Zero below her, the only control she had in her life came from the very thing she didn't possess.

The song ended and Yuuki looked up to see a man, the manger of the academy, waving at her from the stands. The girl unplugged herself.

"YOU HAVE A VISATOR!" The stout, balding fellow bellowed.

Yuuki liked him; he had a very strange sense of humour. "VISITING HOURS ARE OVER!" She called back.

She could see her manager drop his head a chuckle before waving a hand, dismissing her statement as rubbish. "I'll send him to your dorm."

"WHAT?"

"HE'LL BE AT YOUR DORM!"

Yuuki rode over to the stands, her throat hurt. "Don't send men to my dorm. Send him to the stables." Pause. "Who is it?"

The man shrugged. "No idea. I asked if he was family and his response was somewhat confusing."

"Oh." Apprehension flooded over the girl.

"Do you still want to see him?"

Yuuki blinked and nodded, smiling her uncertainty away. "Yes."

He had come. He wanted to see her. He wanted her.

Yuuki was carrying her saddle to the tack room when her father entered the stables. He stood and watched her go about her business, impressed almost at how she seemed to be running the happenings of the centre. Yuuki was leaning over a stall, talking to a man about twenty years her senior who wanted her opinion on his new saddle.

"I'd pad it, just a bit. The space under the withers is a tad too much and it's sitting a little too flat on the back."

The man looked at the saddle a second time; the problems were hardly noticeable but would prove uncomfortable for him in the future. "I hadn't even noticed. The saddle maker said it was good."
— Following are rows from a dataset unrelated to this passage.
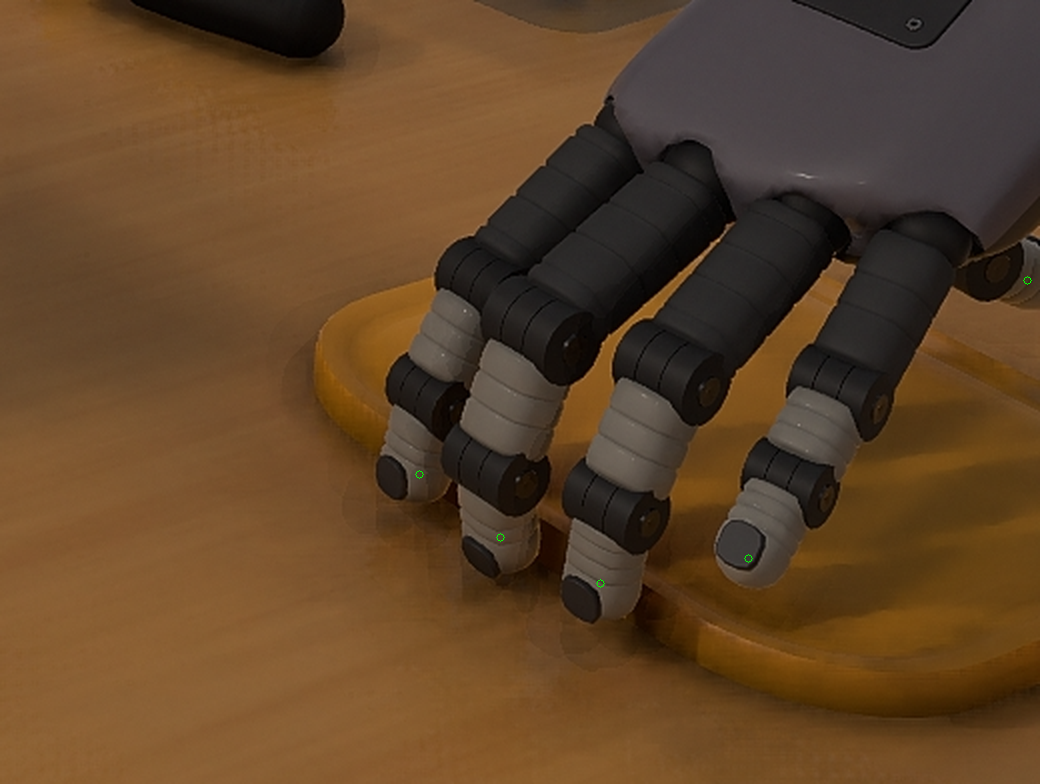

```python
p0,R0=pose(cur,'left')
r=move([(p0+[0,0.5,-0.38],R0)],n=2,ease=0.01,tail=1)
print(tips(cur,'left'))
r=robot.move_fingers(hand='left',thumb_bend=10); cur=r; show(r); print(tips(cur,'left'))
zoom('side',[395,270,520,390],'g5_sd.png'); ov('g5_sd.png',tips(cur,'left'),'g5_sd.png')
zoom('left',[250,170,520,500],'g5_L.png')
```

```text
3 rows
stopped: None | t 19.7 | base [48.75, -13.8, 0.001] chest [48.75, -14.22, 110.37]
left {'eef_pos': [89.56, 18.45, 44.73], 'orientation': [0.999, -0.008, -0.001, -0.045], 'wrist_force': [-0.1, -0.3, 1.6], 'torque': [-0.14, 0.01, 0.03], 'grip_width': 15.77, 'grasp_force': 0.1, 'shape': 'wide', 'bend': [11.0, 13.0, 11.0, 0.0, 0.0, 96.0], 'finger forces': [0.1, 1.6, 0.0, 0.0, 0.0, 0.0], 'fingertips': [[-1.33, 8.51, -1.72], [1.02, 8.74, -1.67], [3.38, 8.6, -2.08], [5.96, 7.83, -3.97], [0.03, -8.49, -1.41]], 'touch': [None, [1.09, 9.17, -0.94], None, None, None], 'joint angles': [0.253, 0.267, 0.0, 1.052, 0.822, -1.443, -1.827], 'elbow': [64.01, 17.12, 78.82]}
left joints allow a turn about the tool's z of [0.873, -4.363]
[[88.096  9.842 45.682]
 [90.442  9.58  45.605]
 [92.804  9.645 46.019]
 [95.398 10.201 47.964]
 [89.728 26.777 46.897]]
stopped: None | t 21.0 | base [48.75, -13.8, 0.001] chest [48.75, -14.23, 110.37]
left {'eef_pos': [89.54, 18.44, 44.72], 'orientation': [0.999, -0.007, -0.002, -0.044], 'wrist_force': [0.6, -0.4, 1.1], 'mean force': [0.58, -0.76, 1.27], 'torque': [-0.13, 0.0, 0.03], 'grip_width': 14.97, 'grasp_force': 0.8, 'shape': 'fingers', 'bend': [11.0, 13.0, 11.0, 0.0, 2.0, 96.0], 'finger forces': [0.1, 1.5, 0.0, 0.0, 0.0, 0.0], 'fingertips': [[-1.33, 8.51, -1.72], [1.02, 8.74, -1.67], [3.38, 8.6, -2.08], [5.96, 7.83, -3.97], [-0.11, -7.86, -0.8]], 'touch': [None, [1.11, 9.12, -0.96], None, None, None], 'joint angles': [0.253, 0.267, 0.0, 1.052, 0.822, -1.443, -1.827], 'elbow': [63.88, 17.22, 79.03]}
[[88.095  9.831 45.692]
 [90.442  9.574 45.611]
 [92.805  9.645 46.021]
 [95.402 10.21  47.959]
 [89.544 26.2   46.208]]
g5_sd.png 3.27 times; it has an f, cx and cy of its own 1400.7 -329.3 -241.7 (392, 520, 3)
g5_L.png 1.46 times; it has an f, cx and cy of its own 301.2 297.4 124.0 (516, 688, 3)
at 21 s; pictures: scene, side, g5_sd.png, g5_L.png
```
"It is good." The girl smiled at him. "But it can be even better."

"Thanks Yuuki." The man let her leave as she shifted the weight of her saddle as it rested heavily on her arm.

"Anytime." She hesitated and turned back to him. "You going to that...uh...lecture thing...tomorrow?"

"Uh...nah, probably not. Heard it all before, how can this time around be so different to last? Those things are really for the newies."

"Awesome. I'm going to put this down and I will see you tomorrow."

"Bye, Yuuki."

The girl disappeared through the door next to the stall and re-emerged with free hands. She looked up and saw her father standing there. He was leaning on one jean clad leg, his thumbs through the belt hooks, smiling softly. Yuuki walked over to him, demanding that the butterflies in her stomach settle down.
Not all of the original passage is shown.